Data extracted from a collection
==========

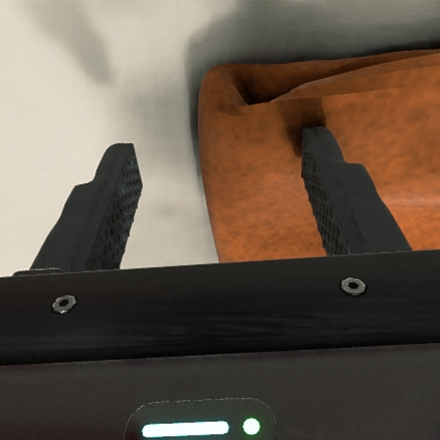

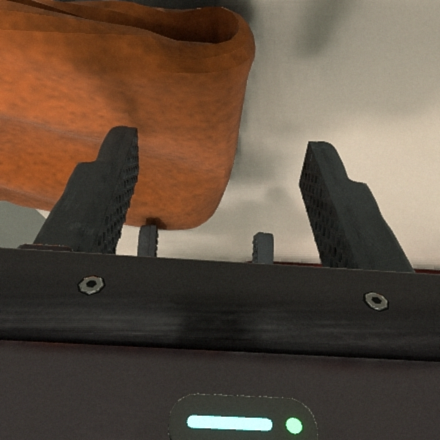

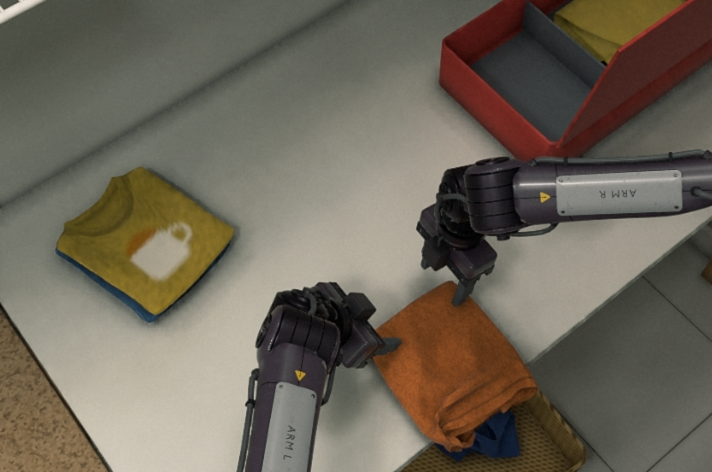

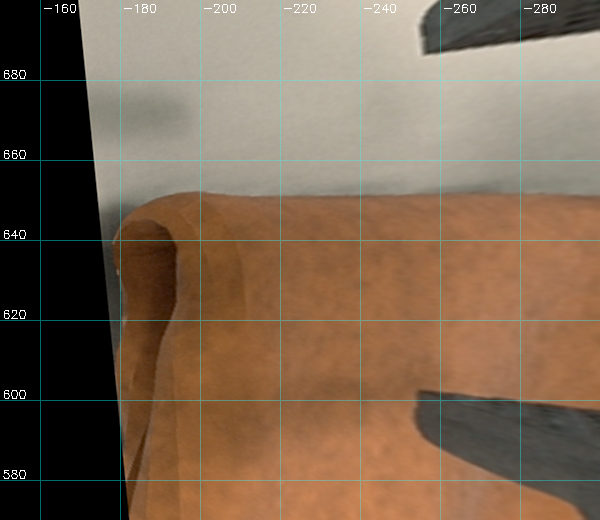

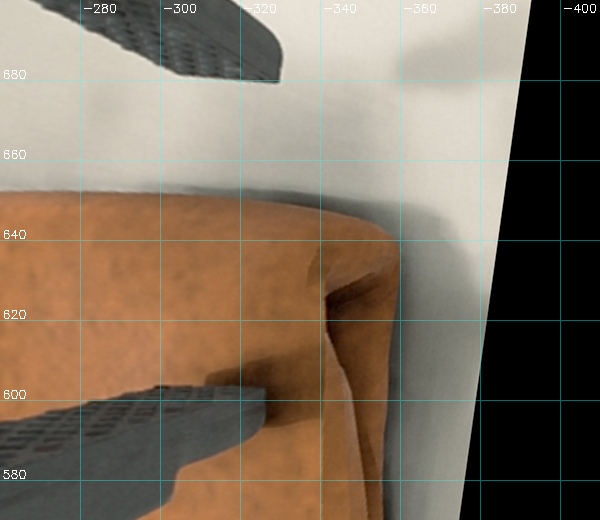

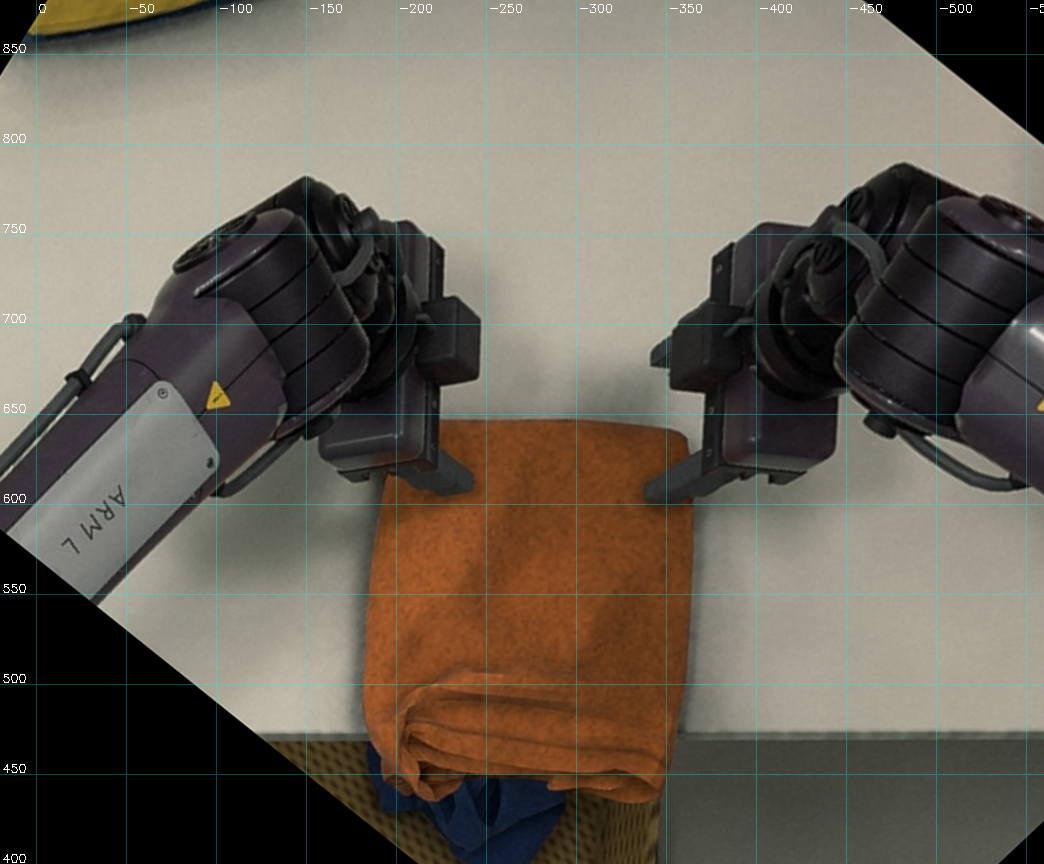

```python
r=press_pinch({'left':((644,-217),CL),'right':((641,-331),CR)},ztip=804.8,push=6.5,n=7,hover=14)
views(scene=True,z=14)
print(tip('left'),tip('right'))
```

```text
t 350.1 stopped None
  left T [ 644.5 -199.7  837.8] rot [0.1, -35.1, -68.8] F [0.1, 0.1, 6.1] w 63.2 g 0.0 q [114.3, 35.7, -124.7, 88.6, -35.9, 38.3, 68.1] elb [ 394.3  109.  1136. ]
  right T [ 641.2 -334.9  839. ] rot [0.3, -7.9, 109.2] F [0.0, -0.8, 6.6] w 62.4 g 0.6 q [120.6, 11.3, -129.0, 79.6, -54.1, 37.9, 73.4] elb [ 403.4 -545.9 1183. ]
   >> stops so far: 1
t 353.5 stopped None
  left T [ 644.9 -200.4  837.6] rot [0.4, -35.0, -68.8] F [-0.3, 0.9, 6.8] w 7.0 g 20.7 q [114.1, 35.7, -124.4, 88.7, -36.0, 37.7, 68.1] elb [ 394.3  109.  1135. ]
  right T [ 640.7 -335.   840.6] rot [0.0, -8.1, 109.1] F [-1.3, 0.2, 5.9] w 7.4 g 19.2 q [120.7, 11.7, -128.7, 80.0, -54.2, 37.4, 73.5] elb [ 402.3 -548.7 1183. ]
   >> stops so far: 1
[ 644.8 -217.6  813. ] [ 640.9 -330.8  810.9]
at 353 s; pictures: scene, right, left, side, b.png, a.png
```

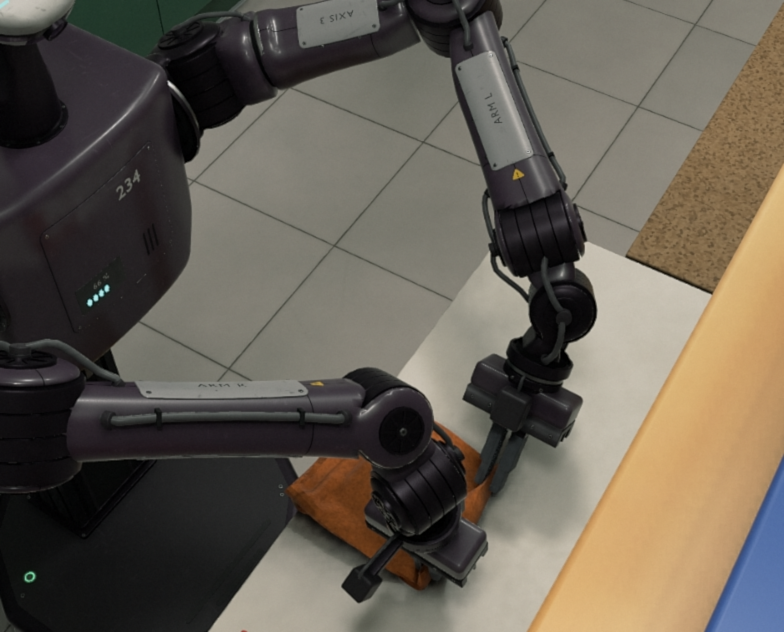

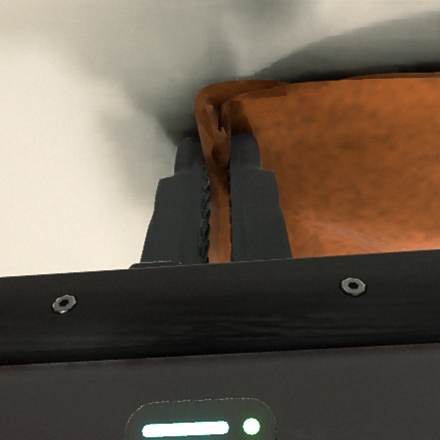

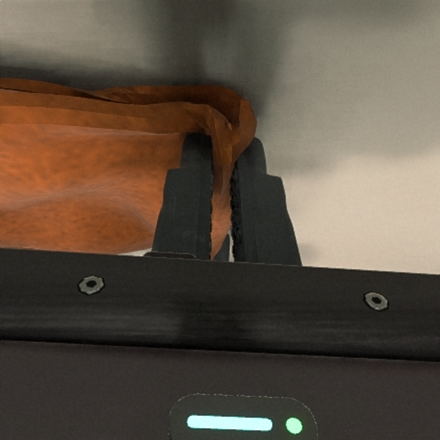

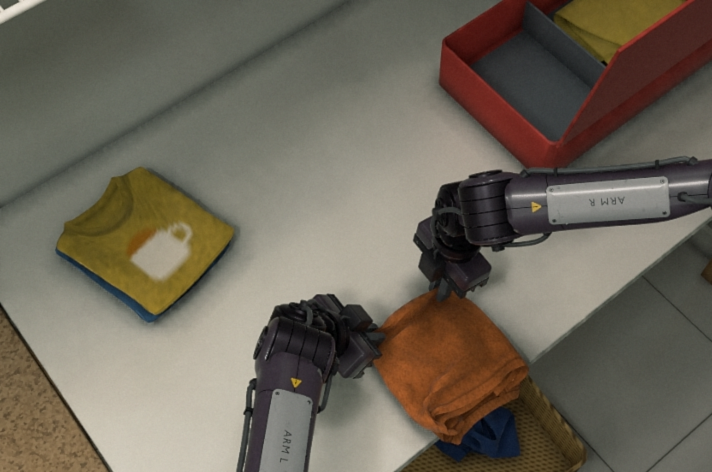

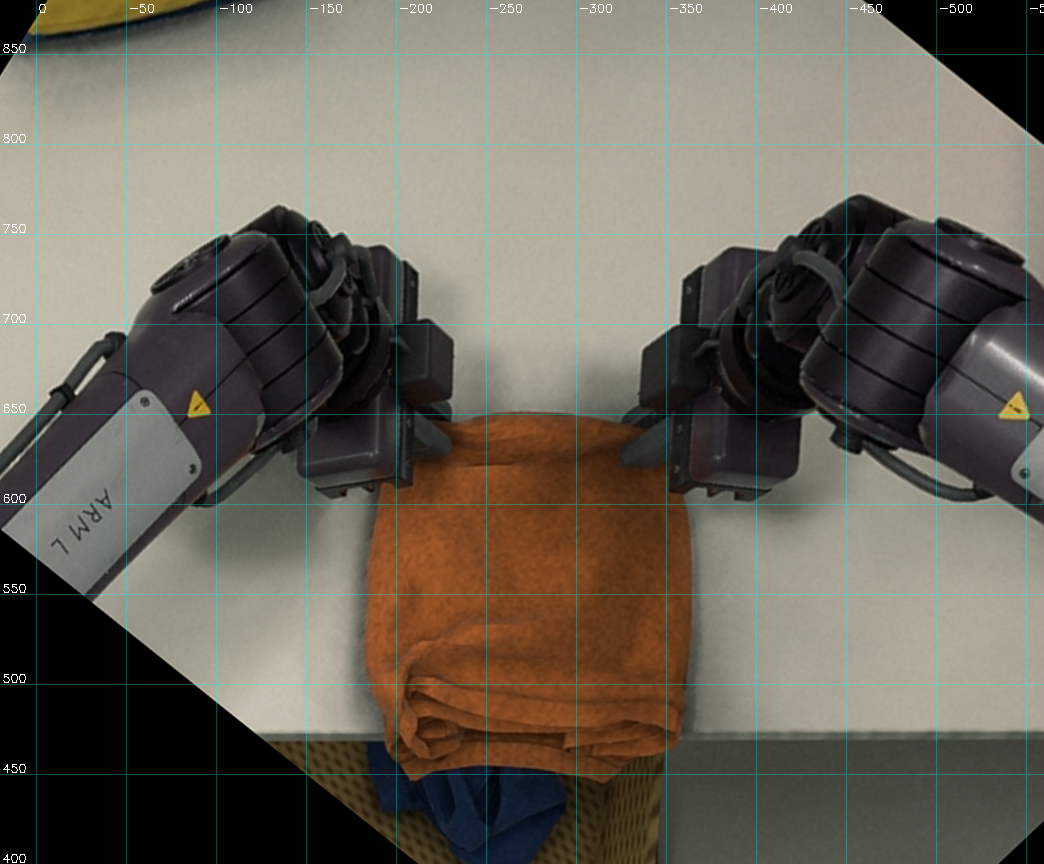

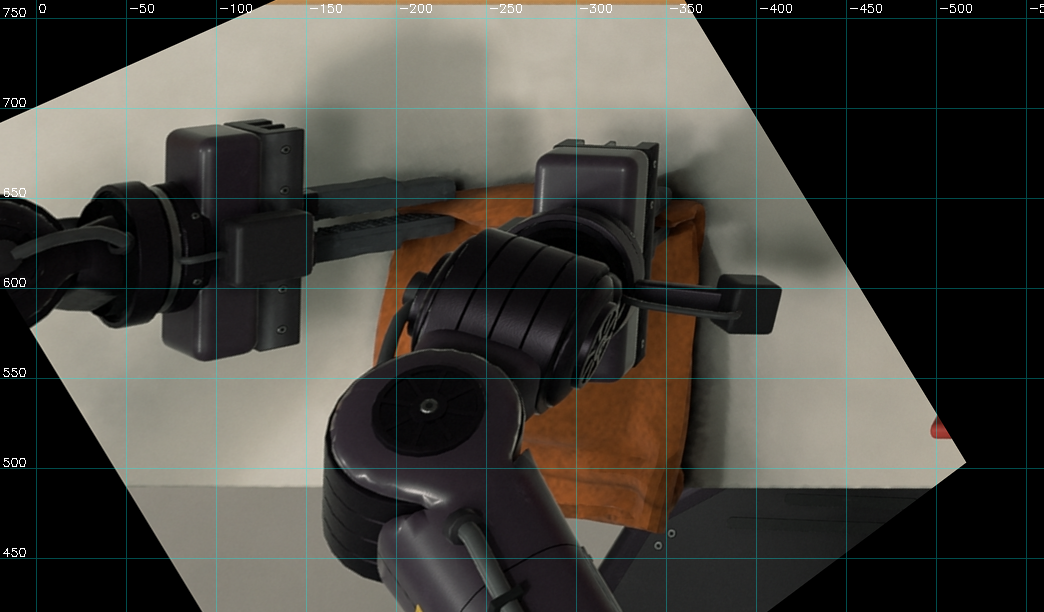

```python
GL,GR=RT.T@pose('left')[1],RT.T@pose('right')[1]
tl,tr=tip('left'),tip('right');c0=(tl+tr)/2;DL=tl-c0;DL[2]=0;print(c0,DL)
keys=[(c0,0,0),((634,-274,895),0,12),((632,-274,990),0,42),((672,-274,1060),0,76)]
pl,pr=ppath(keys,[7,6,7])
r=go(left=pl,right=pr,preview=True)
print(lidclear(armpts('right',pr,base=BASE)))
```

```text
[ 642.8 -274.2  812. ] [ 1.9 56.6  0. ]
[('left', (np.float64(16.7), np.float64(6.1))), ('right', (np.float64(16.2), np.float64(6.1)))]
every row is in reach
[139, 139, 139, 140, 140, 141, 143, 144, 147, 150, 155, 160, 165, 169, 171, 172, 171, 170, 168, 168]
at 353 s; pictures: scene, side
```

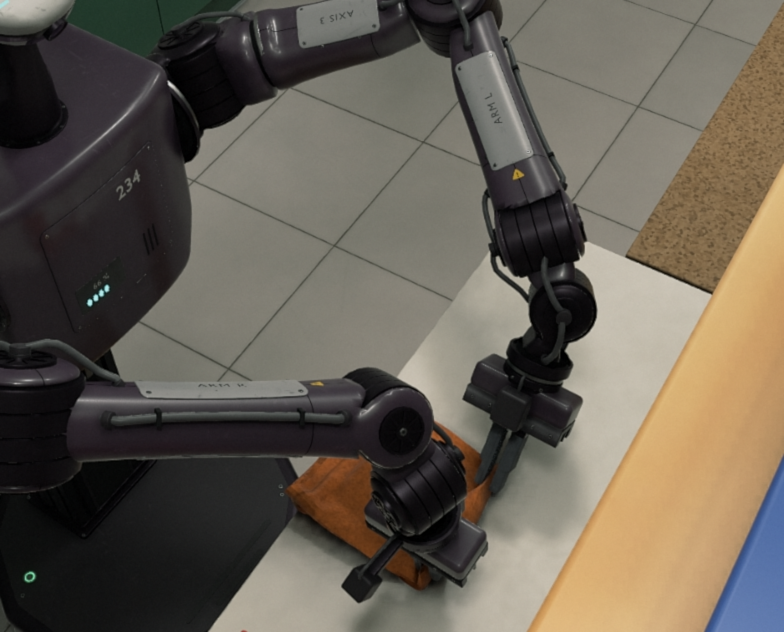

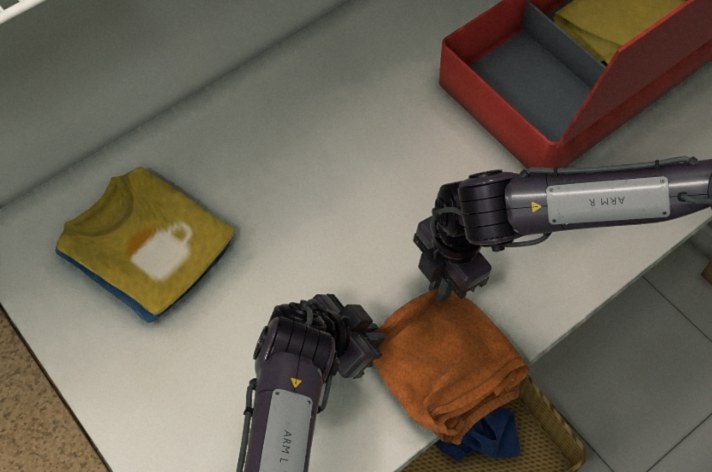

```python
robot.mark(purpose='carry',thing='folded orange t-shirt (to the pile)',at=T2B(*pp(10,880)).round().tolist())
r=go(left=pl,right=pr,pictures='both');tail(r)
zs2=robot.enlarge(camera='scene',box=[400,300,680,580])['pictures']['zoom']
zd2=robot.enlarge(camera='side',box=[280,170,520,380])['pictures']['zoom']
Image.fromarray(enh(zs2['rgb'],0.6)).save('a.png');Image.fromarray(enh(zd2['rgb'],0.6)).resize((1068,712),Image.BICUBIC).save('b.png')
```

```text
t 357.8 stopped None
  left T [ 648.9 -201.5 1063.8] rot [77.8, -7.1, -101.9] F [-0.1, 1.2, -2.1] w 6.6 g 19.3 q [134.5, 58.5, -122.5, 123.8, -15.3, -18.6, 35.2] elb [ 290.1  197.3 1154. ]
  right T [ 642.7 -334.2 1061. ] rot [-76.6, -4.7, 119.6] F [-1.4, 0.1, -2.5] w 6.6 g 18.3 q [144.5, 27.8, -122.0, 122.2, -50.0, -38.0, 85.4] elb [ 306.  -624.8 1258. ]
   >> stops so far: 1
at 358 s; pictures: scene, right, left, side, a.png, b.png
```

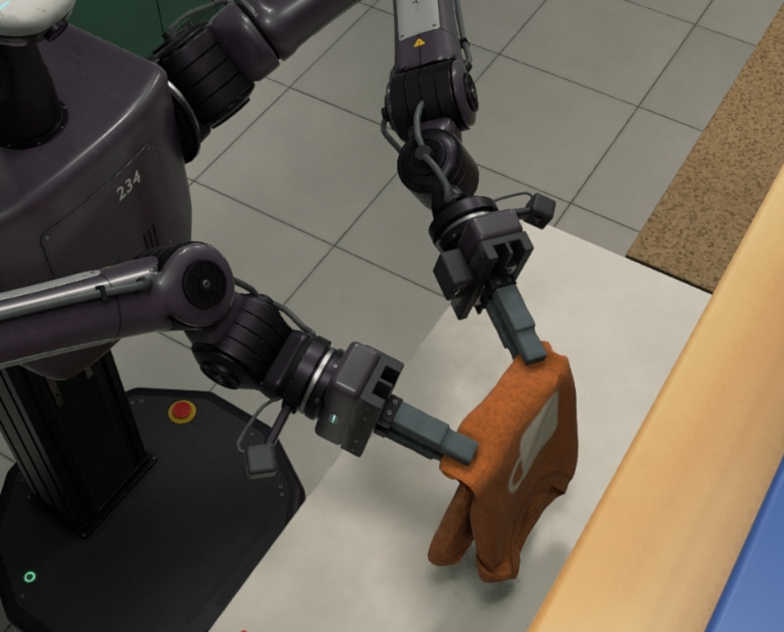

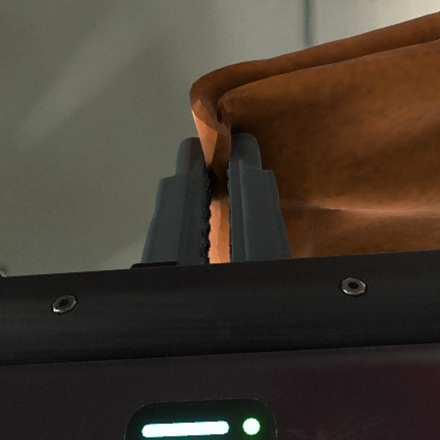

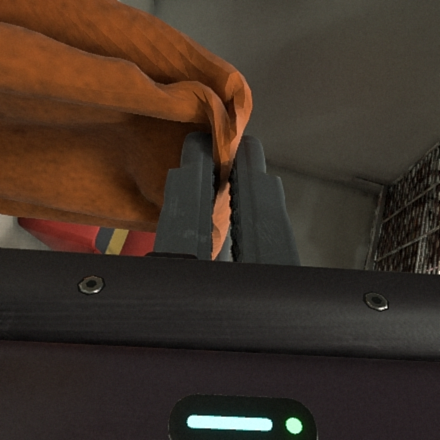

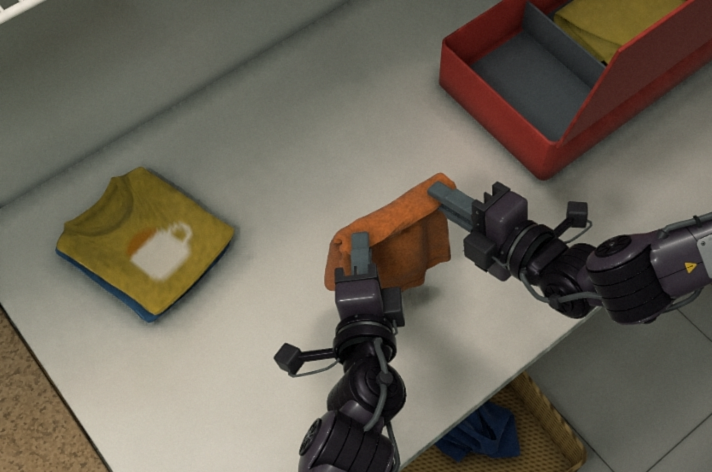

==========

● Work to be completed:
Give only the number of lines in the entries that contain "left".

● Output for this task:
12